Idee Politica

Autonomia differenziata: al Terzo settore non basta dire “no”

C'è bisogno di elaborare una sua strategia che non può non prevedere un programma di ristrutturazione di uno dei suoi più preziosi asset: le reti. Un percorso di change management che si dovrebbe sviluppare su due fronti: coprogrammazione/coprogettazione e allargamento dei network a soggetti diversi

di Flaviano Zandonai

Nel dibattito, sempre più teso, sull’autonomia differenziata anche il Terzo settore meridionale vuol dire la sua. Ed è un giudizio fortemente negativo, come emerso da un seminario inserito nel programma di Fqts, la storica formazione quadri del Terzo settore realizzata da Forum nazionale e CSVnet sostenuta da Fondazione con il Sud che si è tenuta a Cosenza.

Era da tempo che non si notava un’unità d’intenti su un tema non strettamente legato a questioni interne, come ad esempio quelle legate alla riforma del Terzo settore. I toni e il comune sentire dei partecipanti non lasciano dubbi rispetto alla scelta di campo, anche se sarà interessante vedere quanto verrà fatta propria a livello nazionale, a iniziare dai Forum e dai centri servizio per il volontariato del centro e nord Italia, oltre che da altre reti di settore.

Certo, come veniva evidenziato in alcuni interventi, è necessario non farsi schiacciare dall’inevitabile polarizzazione che caratterizzerà ancor di più i mesi successivi, guardando in particolare al referendum confermativo della proposta di riforma. Chissà se oltre alle schermaglie partitiche ci sarà la possibilità di costruire un’alleanza di scopo che coalizzi diversi attori della società civile, ad esempio la chiesa cattolica che si è già espressa chiaramente, e negativamente, rispetto al progetto di autonomia differenziata.

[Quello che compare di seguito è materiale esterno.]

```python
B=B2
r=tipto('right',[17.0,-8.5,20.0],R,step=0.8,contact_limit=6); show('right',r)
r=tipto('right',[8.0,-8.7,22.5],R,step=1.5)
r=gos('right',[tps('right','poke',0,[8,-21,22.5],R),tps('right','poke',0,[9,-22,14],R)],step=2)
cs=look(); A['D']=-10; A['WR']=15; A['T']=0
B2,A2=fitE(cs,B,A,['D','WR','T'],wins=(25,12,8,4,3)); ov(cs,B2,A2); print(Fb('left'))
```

Il no alla riforma lascerebbe infatti aperti temi rilevanti. Ad esempio i divari territoriali tra sud e nord che il regime regionale “ordinario” degli ultimi decenni non ha risolto, anzi aggravato. E il fatto che il Terzo settore per funzionare al meglio ha comunque bisogno di una dimensione locale capace di cogliere le specificità di territori e comunità, attraverso partenariati con altri attori “local” pubblici e privati. Forse il problema latente, emerso solo in parte dal dibattito, consiste in una progressiva disarticolazione della sussidiarietà, ma non di quella orizzontale – che tutto sommato pur con tutti i limiti sembra ancora funzionare. La sussidiarietà che non ingrana più – e non a causa del provvedimento approvato dall’attuale governo ma di altri promossi da esecutivi anche di colore diverso – è quella verticale. Un’integrazione tra livelli locale, meso e macro che è stata sempre delegata allo Stato e alle sue articolazioni (regioni, province, comuni e loro svariate aggregazioni), ma che il nuovo assetto normativo oltre, va detto, a inefficienze strutturali, ha reso sempre meno praticabile.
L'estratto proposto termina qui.